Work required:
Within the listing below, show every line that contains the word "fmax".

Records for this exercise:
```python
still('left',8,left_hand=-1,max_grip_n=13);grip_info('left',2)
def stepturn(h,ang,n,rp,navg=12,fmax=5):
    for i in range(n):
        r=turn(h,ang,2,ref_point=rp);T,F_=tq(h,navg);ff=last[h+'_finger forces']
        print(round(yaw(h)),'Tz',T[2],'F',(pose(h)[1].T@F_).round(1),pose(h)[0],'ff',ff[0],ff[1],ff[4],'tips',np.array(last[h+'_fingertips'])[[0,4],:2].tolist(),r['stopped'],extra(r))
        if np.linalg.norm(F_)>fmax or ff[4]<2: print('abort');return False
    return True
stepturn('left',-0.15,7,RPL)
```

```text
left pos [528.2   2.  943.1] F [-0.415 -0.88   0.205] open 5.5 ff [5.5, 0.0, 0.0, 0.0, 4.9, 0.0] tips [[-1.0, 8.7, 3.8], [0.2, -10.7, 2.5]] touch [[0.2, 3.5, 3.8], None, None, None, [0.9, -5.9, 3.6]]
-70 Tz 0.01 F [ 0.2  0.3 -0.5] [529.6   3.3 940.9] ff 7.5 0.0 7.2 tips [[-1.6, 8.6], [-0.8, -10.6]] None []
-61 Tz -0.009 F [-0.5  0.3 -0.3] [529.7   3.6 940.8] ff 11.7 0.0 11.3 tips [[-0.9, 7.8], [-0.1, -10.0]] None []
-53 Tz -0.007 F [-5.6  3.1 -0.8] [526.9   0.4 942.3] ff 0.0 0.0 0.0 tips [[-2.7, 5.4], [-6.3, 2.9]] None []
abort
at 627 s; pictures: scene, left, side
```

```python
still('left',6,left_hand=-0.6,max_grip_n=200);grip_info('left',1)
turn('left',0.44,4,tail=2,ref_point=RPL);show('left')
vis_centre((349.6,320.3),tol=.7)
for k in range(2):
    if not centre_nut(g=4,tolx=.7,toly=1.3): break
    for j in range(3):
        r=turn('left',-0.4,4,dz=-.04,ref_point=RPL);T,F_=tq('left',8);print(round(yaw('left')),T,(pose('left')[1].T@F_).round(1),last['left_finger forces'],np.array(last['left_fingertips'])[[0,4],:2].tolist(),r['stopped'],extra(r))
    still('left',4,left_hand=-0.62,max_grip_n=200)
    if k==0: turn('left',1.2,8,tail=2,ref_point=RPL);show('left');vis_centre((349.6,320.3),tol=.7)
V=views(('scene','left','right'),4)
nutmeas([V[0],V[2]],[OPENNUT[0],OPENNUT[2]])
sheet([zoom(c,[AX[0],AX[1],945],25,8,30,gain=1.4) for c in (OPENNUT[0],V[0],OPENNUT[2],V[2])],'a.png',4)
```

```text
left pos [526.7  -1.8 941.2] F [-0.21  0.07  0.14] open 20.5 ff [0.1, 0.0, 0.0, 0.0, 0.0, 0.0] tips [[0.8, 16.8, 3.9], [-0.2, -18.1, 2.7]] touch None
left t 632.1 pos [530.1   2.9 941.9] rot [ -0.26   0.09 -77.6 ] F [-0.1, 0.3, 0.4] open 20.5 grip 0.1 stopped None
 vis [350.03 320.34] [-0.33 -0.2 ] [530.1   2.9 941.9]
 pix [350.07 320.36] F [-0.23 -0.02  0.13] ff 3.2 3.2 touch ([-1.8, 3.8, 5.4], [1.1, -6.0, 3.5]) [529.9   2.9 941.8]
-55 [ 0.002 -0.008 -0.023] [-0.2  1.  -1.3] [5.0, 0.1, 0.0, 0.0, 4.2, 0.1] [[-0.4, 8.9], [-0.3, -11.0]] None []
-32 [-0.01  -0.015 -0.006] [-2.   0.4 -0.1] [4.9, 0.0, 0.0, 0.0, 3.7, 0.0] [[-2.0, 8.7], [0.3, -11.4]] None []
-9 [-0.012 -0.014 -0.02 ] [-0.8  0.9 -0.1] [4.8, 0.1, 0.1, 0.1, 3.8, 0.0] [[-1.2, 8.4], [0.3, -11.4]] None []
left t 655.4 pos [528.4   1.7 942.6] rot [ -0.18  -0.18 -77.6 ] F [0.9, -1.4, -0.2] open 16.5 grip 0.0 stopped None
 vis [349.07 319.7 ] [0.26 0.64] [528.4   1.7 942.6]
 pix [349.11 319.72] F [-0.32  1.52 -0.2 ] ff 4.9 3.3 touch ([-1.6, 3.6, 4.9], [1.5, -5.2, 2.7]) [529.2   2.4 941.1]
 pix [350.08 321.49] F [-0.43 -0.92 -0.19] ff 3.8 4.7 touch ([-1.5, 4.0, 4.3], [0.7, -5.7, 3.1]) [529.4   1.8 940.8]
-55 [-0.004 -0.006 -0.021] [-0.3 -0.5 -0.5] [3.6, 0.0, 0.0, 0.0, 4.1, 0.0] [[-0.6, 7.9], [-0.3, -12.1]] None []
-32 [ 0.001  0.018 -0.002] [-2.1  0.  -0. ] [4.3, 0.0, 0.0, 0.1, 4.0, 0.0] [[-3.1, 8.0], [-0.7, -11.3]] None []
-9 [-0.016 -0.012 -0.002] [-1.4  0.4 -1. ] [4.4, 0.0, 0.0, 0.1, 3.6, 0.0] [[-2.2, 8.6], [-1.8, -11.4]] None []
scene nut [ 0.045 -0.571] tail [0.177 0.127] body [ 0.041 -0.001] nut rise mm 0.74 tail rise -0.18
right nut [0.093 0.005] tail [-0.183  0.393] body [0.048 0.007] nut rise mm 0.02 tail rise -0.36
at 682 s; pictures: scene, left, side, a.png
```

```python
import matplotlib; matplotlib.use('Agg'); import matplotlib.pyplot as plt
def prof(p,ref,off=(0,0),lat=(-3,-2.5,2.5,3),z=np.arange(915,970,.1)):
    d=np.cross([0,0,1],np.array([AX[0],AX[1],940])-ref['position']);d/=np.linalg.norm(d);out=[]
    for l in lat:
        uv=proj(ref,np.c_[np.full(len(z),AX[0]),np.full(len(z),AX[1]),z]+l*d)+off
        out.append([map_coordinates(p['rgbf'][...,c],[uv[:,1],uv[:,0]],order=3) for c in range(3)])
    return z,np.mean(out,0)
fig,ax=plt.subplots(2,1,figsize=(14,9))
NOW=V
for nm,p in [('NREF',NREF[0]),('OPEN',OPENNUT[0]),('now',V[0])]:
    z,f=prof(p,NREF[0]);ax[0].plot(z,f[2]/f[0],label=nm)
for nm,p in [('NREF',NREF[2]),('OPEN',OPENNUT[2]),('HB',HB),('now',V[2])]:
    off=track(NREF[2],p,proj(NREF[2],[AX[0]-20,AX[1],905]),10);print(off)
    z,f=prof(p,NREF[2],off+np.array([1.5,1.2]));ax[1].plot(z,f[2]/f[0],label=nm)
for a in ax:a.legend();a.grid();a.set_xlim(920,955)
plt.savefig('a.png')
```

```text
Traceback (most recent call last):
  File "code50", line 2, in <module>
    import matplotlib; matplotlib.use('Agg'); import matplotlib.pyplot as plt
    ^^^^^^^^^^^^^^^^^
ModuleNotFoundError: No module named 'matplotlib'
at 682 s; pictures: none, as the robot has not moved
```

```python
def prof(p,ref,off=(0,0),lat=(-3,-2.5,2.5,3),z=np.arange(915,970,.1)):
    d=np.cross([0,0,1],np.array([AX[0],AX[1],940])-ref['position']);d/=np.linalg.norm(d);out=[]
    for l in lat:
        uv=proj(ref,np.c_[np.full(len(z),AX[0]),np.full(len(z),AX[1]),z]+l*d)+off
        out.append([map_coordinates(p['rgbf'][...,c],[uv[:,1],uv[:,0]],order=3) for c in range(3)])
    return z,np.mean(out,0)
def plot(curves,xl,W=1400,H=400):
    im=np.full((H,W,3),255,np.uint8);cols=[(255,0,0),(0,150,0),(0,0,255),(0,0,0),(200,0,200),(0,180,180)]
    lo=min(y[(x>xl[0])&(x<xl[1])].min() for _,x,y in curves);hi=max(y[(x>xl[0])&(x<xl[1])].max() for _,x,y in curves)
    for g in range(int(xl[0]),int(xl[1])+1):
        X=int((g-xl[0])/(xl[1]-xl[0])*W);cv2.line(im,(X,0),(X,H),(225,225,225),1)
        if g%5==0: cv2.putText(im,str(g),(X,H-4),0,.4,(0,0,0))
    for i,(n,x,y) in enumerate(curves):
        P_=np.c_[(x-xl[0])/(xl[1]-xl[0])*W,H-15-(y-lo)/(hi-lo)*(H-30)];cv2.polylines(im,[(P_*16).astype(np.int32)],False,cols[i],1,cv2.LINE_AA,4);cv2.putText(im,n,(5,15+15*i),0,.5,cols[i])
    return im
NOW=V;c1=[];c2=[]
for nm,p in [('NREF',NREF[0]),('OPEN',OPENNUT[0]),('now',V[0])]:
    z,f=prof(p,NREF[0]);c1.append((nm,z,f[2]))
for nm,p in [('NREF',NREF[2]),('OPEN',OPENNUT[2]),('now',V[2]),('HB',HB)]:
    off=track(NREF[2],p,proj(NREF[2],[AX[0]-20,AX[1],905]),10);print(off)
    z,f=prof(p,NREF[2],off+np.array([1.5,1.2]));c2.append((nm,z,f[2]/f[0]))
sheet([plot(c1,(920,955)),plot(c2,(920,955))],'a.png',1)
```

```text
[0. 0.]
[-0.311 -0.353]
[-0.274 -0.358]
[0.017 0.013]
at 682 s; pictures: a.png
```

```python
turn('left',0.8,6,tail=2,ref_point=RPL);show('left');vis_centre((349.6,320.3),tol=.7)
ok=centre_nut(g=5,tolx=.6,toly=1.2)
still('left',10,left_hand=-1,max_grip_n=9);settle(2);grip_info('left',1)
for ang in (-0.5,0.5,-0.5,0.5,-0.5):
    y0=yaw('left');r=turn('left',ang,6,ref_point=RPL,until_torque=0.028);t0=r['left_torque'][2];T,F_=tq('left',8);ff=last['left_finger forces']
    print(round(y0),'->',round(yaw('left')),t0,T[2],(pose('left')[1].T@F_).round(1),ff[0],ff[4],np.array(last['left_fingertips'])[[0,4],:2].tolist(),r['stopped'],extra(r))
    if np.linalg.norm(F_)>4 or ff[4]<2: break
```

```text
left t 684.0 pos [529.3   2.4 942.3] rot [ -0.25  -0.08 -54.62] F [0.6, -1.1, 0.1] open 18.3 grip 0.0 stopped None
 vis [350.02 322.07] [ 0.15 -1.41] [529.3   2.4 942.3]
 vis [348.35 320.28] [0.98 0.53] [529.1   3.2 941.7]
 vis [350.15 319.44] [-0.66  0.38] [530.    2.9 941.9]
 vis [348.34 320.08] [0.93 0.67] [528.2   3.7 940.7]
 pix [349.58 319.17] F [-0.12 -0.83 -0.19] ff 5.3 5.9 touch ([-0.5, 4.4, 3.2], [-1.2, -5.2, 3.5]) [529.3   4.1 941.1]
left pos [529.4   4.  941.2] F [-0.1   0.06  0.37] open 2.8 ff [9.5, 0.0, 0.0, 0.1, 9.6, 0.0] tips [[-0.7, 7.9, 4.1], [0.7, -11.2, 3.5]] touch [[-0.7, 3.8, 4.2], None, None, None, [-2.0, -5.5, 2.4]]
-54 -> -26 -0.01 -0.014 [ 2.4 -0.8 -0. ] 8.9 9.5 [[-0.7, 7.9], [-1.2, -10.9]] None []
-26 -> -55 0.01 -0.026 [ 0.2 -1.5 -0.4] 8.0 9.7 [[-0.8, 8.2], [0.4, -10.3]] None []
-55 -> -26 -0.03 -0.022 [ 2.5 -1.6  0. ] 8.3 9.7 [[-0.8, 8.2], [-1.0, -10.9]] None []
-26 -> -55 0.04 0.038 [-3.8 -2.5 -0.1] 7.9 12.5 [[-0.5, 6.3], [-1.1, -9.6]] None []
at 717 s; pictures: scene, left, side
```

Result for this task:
def stepturn(h,ang,n,rp,navg=12,fmax=5):
        if np.linalg.norm(F_)>fmax or ff[4]<2: print('abort');return False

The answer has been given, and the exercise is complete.